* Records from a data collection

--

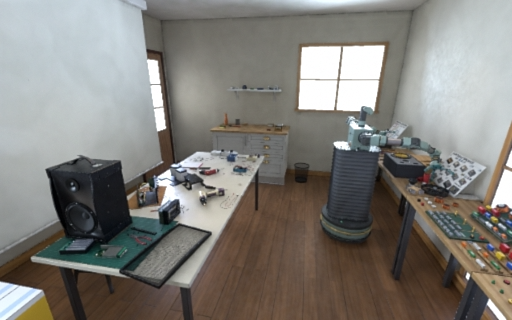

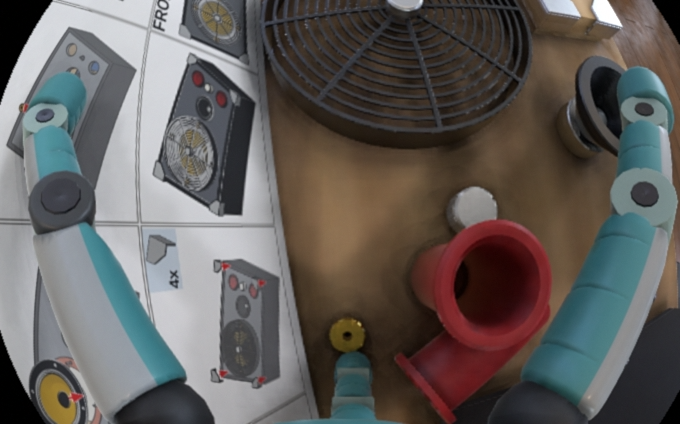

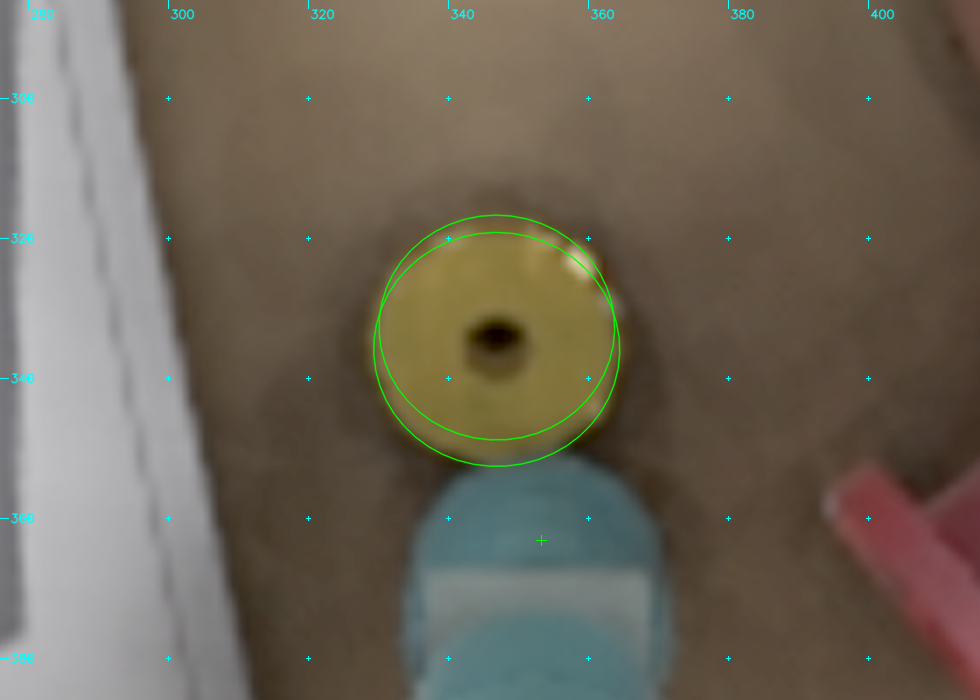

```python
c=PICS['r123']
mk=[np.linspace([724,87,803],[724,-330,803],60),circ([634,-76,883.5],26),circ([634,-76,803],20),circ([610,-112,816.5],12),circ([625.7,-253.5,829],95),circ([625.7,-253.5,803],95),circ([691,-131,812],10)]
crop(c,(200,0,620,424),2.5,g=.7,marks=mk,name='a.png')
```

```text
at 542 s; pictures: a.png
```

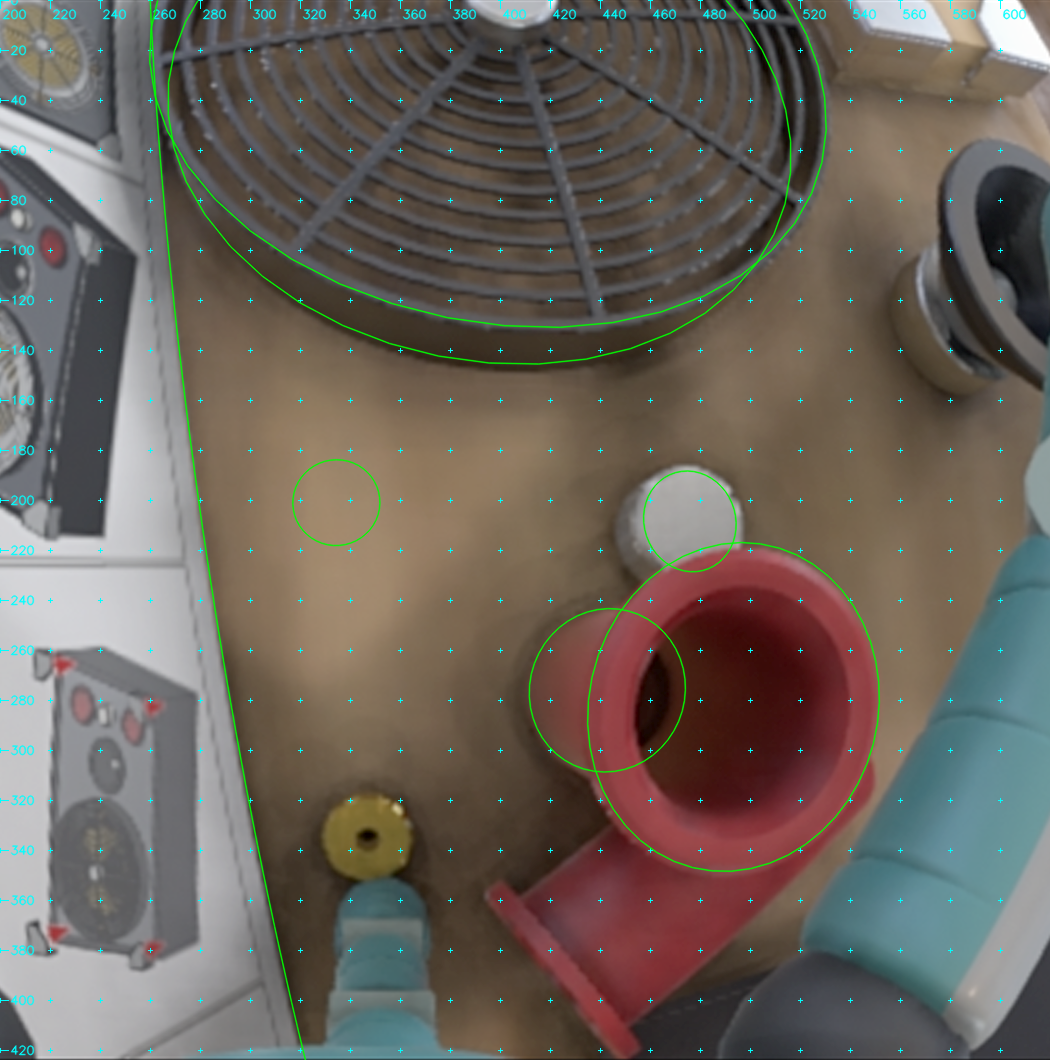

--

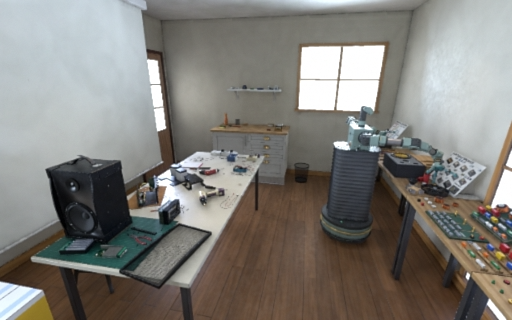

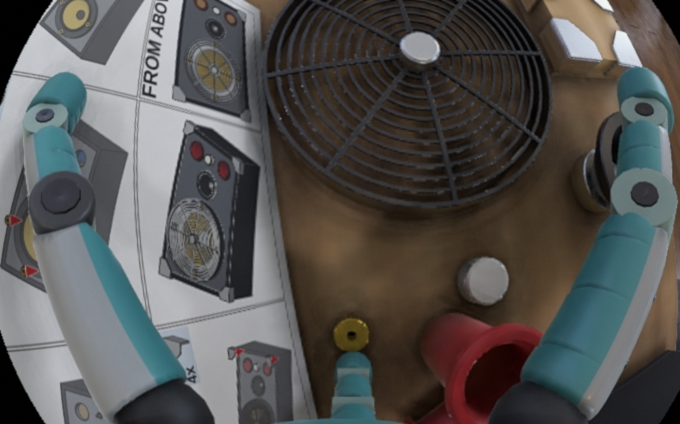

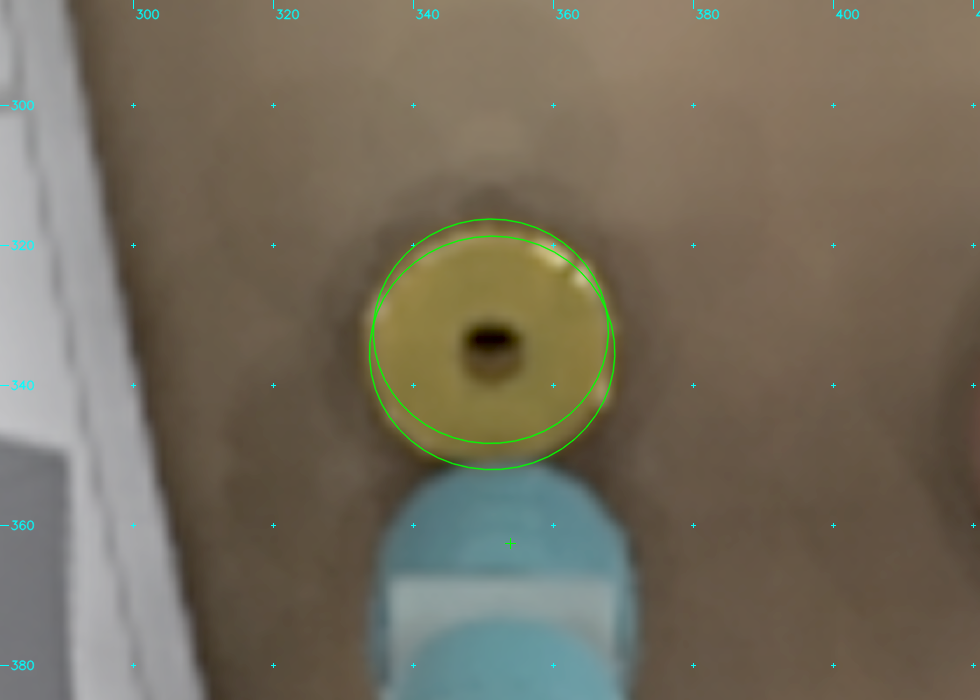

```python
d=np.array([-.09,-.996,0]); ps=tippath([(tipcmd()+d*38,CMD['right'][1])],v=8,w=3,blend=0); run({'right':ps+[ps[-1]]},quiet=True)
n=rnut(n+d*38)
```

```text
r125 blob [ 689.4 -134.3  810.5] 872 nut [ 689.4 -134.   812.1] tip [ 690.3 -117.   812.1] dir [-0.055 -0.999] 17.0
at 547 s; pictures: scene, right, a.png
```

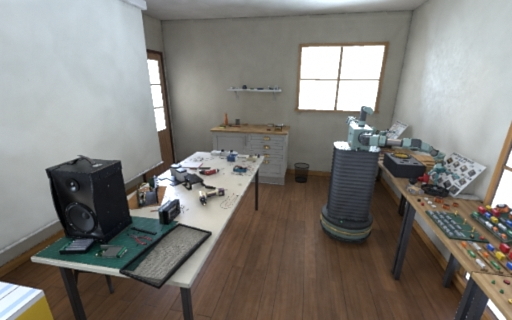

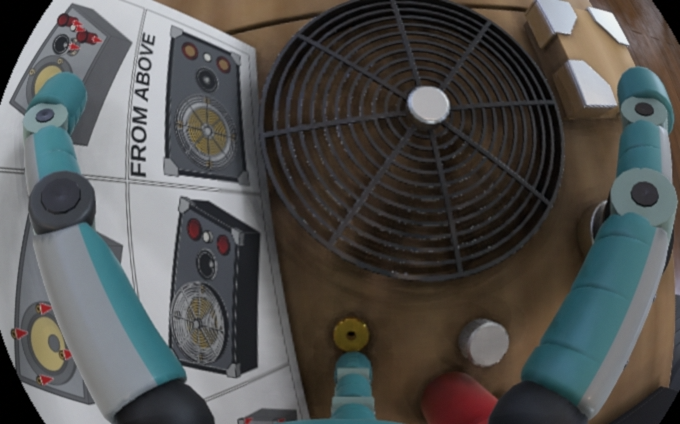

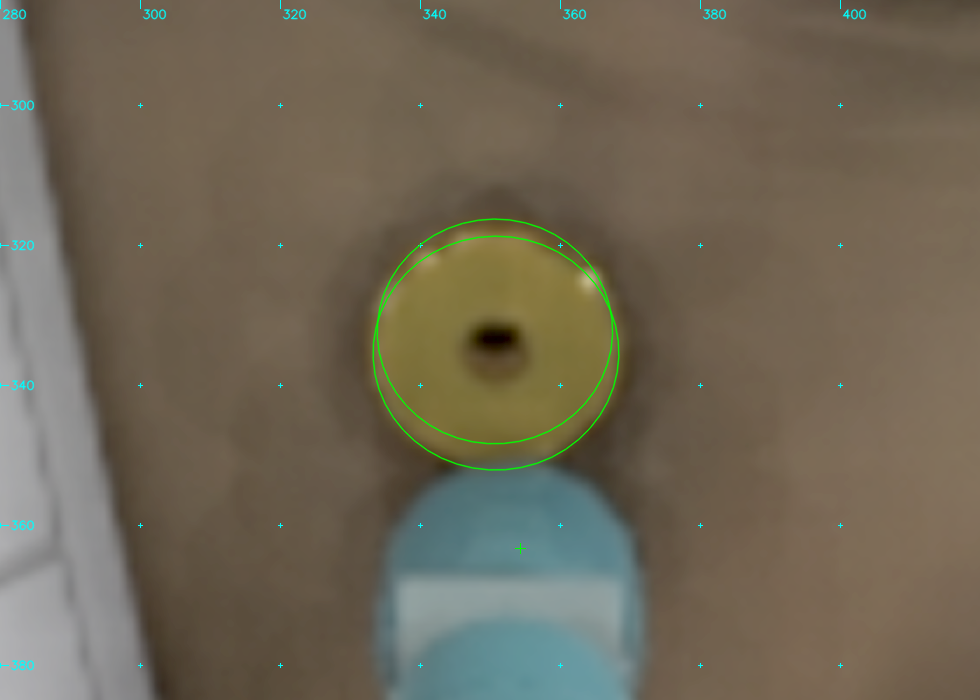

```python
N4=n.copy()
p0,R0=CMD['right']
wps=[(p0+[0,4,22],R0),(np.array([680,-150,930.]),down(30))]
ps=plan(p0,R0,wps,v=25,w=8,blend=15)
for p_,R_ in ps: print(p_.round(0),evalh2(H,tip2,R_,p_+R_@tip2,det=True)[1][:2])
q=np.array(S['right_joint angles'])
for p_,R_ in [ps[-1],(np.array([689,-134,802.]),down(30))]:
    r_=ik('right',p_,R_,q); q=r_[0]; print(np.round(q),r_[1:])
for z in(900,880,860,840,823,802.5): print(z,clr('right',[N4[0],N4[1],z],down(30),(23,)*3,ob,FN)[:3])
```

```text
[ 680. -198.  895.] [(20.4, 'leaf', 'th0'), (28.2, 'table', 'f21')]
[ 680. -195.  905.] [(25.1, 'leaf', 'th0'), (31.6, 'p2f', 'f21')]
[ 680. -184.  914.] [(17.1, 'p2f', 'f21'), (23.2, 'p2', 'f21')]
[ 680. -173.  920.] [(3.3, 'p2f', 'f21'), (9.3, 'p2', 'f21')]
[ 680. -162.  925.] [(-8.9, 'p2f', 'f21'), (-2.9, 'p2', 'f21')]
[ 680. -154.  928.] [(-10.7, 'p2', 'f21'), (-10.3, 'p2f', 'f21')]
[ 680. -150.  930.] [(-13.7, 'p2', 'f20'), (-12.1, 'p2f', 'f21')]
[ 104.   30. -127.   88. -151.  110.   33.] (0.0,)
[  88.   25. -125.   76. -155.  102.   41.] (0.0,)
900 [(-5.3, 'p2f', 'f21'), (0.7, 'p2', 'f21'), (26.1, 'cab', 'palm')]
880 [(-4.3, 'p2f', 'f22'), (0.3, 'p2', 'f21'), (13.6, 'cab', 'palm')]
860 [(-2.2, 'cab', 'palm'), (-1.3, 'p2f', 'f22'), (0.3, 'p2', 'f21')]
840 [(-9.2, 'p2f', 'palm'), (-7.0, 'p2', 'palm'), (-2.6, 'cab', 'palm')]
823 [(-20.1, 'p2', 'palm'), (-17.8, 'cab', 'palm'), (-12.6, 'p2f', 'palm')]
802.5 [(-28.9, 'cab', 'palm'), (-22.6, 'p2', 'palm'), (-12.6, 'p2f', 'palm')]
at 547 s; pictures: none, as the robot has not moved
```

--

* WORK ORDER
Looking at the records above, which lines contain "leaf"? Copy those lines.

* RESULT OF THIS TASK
[ 680. -198.  895.] [(20.4, 'leaf', 'th0'), (28.2, 'table', 'f21')]
[ 680. -195.  905.] [(25.1, 'leaf', 'th0'), (31.6, 'p2f', 'f21')]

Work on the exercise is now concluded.